Question

ok..for this question you will need to tell me the process too:
let x( x is a multidigit number) be a palindrome number. Find the least x such that x(x+1) is also a palindrome number. Any valid process will be given a medal...merely posting answers won't do

Answer 1

Process need not be elaborate..just the hint will do..or the algo

Answer 2

since we have any 1digit number is a palindrome number, so that you can have x =1
and it satisfies 1(1+1) =2, right? That is the "least" x , right?

Answer 3

palindrome my friend...x has to be a multi digit number...you know what a palindrome number is?

Answer 4

Actually, I don't know what it is but your problem is interesting so that I made a short research about it.

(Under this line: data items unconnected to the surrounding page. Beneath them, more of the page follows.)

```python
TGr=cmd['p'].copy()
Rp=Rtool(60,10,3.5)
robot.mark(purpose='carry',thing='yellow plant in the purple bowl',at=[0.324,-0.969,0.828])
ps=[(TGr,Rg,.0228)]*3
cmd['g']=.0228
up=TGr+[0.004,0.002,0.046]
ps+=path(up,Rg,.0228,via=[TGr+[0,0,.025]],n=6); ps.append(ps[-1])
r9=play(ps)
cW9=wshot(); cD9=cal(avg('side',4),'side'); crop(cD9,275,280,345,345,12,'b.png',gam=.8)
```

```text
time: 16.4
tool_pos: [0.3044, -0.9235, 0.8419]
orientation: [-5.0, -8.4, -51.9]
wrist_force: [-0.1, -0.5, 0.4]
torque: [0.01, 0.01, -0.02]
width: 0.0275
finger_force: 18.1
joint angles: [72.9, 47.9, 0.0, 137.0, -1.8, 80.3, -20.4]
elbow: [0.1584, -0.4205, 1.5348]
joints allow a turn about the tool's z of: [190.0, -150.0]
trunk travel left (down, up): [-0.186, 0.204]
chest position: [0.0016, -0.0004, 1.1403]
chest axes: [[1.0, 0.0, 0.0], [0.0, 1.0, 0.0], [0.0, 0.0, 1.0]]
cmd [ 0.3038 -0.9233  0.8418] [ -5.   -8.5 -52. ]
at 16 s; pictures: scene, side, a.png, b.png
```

And I know what it is , how it works http://en.wikipedia.org/wiki/Palindromic_number
However, if x is multidigit number, let me work more. Hopefully, I can figure out something or at least I learn something new.

Answer 5

its quite a good question you know...damn interesting one...if you are interested in number theory

Answer 6

if it is number theory, then @ganeshie8 is the best

Answer 7

By testing, I got 77*(77+1) =6006 , that is the solution, but not know how to put it in logic yet. hihihi..However, we can derive the process from the result, right? (hopefully)

Answer 8

@ganeshie8 ...can u solve this?

Answer 9

@OOOPS ...the answer is easy..the process is what matters

Answer 10

@amriju yes, you are right, let wait for him; he is asleep; just few more hours, he wakes up and help us. hihihi

Answer 11

A brute force method is a legit process to do this.

Answer 12

nope...thats the beauty..u dont need brute force..:)

Answer 13

But it is a legit method, just not the best.

Answer 14

solve it mathematically..not by those methods...i want that..brute force will be merely testing each value..

Answer 15

If we restrict \(x\) to be a two-digit number, you can write
\[x=10x_2+x_1\]
where \(x_1\) and \(x_2\) are integers between 0 and 9 (including 0 and 9, except \(x_2\not=0\)).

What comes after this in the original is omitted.